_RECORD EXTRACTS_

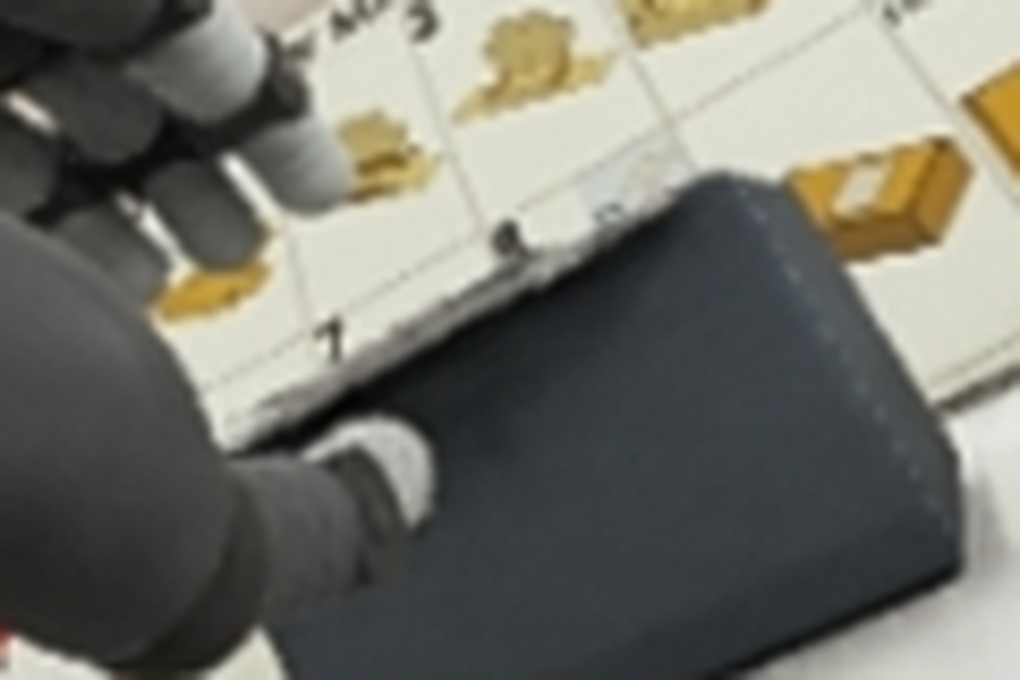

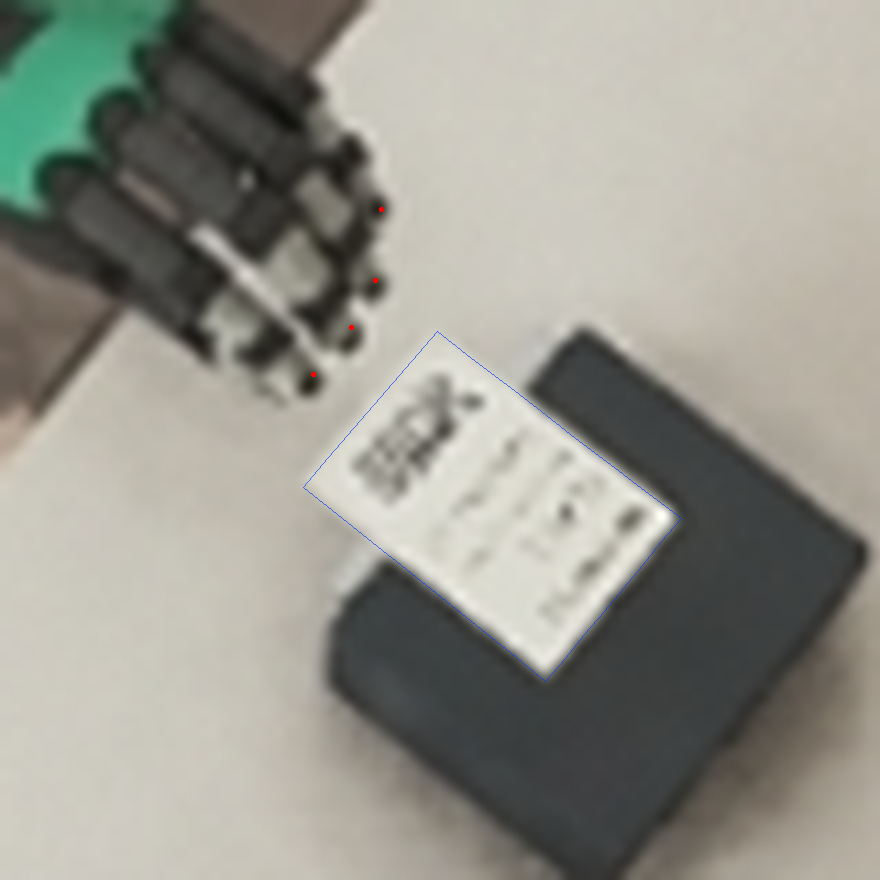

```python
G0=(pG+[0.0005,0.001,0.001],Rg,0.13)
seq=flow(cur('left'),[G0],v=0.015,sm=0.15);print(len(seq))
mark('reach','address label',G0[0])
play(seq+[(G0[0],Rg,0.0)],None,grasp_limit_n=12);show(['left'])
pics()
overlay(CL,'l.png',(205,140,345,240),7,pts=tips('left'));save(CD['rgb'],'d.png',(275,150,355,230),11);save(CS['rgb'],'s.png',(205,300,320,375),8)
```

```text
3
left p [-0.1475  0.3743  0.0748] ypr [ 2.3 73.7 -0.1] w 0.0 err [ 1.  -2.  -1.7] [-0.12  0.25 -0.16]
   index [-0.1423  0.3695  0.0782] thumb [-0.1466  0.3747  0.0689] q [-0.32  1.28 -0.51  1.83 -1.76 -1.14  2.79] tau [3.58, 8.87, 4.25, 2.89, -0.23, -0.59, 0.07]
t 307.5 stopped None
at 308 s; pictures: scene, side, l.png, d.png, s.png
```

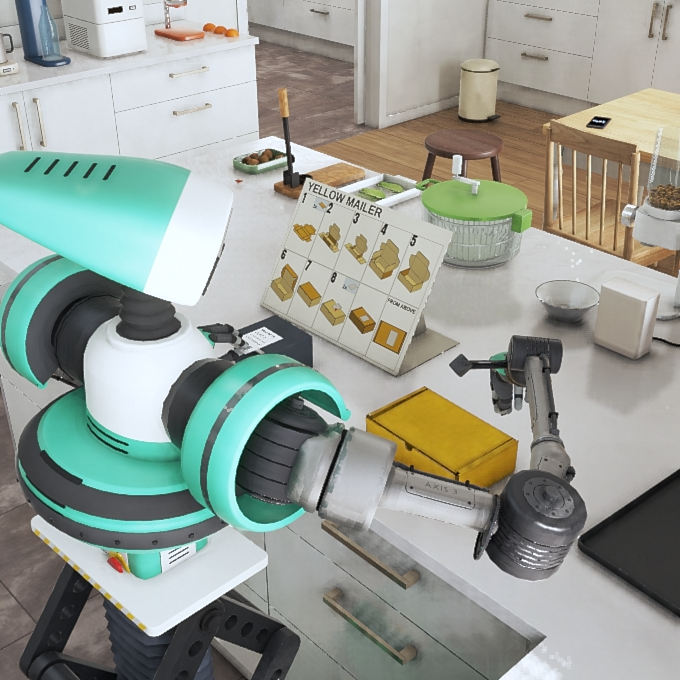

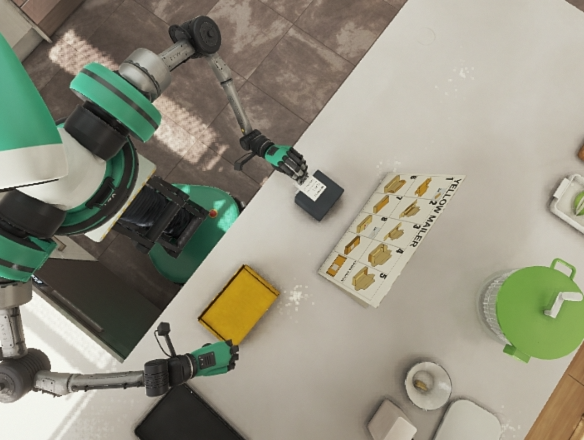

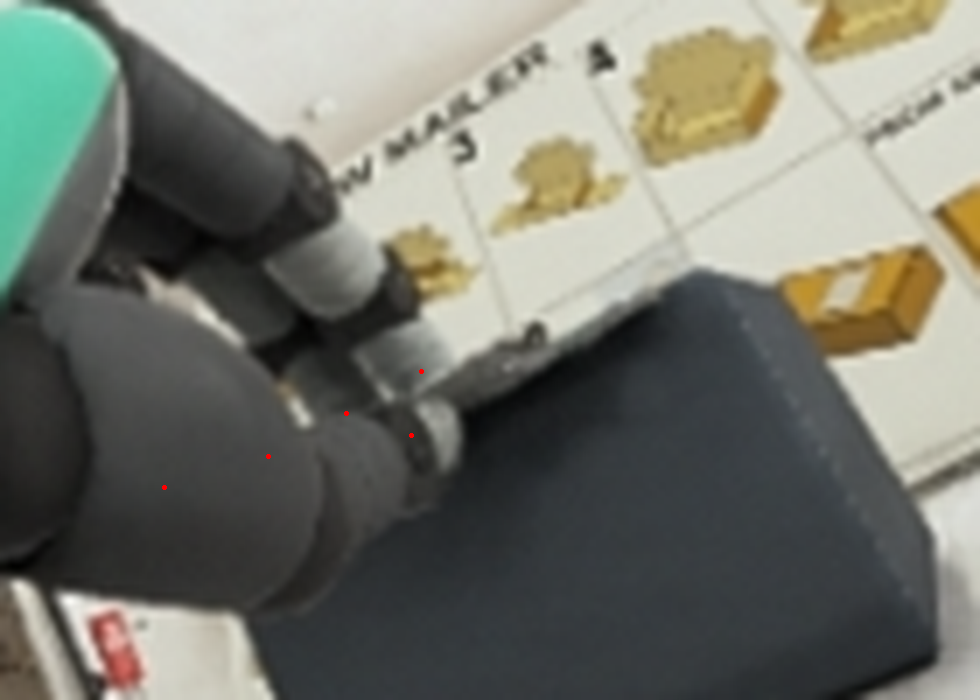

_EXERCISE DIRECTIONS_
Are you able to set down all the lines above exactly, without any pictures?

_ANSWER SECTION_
```python
G0=(pG+[0.0005,0.001,0.001],Rg,0.13)
seq=flow(cur('left'),[G0],v=0.015,sm=0.15);print(len(seq))
mark('reach','address label',G0[0])
play(seq+[(G0[0],Rg,0.0)],None,grasp_limit_n=12);show(['left'])
pics()
overlay(CL,'l.png',(205,140,345,240),7,pts=tips('left'));save(CD['rgb'],'d.png',(275,150,355,230),11);save(CS['rgb'],'s.png',(205,300,320,375),8)
```

```text
3
left p [-0.1475  0.3743  0.0748] ypr [ 2.3 73.7 -0.1] w 0.0 err [ 1.  -2.  -1.7] [-0.12  0.25 -0.16]
   index [-0.1423  0.3695  0.0782] thumb [-0.1466  0.3747  0.0689] q [-0.32  1.28 -0.51  1.83 -1.76 -1.14  2.79] tau [3.58, 8.87, 4.25, 2.89, -0.23, -0.59, 0.07]
t 307.5 stopped None
at 308 s; pictures: scene, side, l.png, d.png, s.png
```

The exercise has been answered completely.